May-10-16  LeyenChess64: Sweet!
Jul-10-16
Premium Chessgames Member
  MissScarlett: <That was just bad luck. It happens very rarely these days that you essentially close a line that had been played for dozens of years. It was regarded as solid, and now you cannot play it anymore. Once I saw Ne2, which for me is definitely the novelty of the year, I knew I had a choice between a very unpleasant endgame, which is especially unpleasant against him, and going for some concrete play in the hope it would work, but I lost without a fight.>

Kramnik, quoted in <NIC>, 2016/4, p.20.

Aug-17-16  yurikvelo: http://pastebin.com/xg0z3RpJ

this game multiPV

Mar-29-18  madlydeeply: doubled pawns aren't a weakness for Carlsen
Mar-29-18
Premium Chessgames Member
  beenthere240: They're part of his armamentarium.
Dec-05-19  ndg2: This is one of the cleanest positional wins ever against any GM, but winning like this against Kramnik came quite to a shock to me. It seemed like there wasn't even any fight. The 6..Bf5 line became unplayable afterwards.
Dec-06-19
Premium Chessgames Member
  perfidious: <ndg2>, see my kibitz of 27.04.16--even before the 1981 game I played in this, 6....Bf5 was known to offer little--Samarian wrote on the line in the mid 1970s in his monograph on the Queen's Gambit.
Dec-06-19  SChesshevsky: <...winning like this against Kramnik came quite to a shock to me.
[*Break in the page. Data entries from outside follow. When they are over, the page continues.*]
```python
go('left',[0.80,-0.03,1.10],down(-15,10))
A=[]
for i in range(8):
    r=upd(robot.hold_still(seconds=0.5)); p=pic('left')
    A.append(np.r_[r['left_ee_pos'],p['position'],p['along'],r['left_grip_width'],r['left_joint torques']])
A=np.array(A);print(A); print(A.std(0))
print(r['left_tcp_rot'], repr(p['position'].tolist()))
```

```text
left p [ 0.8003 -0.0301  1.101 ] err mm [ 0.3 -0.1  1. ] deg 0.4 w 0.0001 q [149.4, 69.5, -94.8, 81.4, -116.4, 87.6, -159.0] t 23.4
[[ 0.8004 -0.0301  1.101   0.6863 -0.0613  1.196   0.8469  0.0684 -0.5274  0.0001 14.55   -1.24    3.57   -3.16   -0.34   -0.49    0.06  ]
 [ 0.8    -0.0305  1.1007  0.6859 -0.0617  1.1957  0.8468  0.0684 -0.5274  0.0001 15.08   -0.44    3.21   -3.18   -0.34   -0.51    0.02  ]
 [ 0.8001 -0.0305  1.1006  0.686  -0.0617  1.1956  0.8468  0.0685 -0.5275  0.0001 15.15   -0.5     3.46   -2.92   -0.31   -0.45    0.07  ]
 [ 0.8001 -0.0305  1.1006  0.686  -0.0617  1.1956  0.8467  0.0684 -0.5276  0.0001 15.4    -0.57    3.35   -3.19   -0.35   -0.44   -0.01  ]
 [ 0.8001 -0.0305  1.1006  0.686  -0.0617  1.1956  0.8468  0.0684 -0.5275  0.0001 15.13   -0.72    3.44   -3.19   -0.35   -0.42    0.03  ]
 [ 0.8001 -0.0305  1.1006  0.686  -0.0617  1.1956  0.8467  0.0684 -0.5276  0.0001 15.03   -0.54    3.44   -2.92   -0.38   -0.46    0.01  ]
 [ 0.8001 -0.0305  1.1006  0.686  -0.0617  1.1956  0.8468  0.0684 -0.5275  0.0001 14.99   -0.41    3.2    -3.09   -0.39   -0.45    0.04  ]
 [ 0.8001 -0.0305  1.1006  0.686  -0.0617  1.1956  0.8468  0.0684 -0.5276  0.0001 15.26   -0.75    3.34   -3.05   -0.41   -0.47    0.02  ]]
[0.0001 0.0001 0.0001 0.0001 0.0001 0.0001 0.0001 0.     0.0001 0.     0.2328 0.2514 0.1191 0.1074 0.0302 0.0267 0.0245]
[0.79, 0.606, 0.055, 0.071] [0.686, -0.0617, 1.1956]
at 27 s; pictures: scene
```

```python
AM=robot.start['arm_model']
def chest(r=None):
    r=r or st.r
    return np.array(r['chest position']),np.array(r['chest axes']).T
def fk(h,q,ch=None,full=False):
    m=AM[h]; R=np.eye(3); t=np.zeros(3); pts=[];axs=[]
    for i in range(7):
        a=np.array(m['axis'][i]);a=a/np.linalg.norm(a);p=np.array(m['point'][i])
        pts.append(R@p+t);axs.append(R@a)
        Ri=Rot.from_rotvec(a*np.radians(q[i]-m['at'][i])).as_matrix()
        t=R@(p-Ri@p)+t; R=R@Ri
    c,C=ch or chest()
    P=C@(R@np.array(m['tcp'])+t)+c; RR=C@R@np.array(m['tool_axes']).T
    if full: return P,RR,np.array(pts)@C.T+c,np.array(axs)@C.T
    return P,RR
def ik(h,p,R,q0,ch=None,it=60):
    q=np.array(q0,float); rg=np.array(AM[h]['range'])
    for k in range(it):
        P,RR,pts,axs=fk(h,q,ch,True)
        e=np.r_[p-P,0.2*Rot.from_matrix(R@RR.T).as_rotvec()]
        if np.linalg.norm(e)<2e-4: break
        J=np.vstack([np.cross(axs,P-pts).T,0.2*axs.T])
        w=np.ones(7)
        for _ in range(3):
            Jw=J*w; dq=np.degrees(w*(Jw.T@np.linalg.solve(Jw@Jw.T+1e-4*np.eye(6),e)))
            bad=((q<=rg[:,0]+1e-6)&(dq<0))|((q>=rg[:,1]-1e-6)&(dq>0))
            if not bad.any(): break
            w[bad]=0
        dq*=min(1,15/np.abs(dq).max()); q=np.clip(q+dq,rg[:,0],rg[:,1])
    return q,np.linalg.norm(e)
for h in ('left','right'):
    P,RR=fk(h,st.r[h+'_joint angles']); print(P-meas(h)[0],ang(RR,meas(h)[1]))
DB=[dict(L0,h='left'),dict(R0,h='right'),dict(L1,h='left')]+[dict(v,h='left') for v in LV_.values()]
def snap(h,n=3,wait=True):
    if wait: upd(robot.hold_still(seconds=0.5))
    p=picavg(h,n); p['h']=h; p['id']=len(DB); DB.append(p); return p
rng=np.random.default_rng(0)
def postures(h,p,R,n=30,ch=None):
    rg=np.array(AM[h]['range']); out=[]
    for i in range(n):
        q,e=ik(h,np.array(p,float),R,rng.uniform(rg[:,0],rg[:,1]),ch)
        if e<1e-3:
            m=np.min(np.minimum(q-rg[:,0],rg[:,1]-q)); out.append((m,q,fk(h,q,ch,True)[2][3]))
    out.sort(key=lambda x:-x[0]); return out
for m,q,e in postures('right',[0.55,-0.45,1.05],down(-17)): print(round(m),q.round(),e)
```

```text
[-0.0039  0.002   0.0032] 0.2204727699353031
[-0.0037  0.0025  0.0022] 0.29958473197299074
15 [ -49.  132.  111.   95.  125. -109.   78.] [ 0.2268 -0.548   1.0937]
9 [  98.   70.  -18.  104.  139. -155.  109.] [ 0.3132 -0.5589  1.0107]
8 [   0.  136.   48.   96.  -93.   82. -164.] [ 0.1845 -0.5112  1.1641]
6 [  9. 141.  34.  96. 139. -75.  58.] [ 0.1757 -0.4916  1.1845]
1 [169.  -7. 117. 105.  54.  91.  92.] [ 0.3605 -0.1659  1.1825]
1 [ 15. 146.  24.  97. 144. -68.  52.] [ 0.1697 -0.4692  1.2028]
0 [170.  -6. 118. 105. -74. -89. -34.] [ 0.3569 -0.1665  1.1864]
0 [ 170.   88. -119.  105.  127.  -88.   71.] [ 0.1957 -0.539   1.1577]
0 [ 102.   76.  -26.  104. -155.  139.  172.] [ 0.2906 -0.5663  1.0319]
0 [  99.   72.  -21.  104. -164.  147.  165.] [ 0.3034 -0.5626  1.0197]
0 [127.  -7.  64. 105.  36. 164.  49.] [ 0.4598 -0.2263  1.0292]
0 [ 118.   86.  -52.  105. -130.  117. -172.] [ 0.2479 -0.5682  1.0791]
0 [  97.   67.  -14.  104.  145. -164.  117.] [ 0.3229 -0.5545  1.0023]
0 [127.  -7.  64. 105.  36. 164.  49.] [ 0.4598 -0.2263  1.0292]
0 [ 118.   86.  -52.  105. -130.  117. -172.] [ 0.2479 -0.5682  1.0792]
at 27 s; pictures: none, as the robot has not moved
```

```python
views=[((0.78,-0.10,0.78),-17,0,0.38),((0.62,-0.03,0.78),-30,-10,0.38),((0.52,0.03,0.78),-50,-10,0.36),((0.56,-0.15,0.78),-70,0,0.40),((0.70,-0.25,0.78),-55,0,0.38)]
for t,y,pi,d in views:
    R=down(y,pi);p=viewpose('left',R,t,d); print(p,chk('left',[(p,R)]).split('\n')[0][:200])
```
It seemed like there wasn't even any fight...>

Seems Kramnik tried to be tricky and catch Carlsen with something a bit offbeat. Unfortunately, Carlsen was well prepared for this line, as per Speelman's analysis mentioned above. Unluckily for Kramnik, Carlsen probably even got a memory nudge in the lines by reviewing Aronian - Harikrishna Norway Blitz about a week before.

Kramnik probably could feel his idea backfired by 12. Ne2, as per his comment, and struggled to find some sort of complications. Apparently there weren't any obvious ones as Speelman mentioned Kramnik was having time troubles already around move 20 or so.

Dec-06-19  Carrots and Pizza: Carlson plays exceptionally well with his knights. Other players who also play well with their knights are Chigorin and Capablanca, as well as Steinitz and Nimzowitsch.
Dec-06-19
Premium Chessgames Member
  OhioChessFan: 47. h5 is beautiful.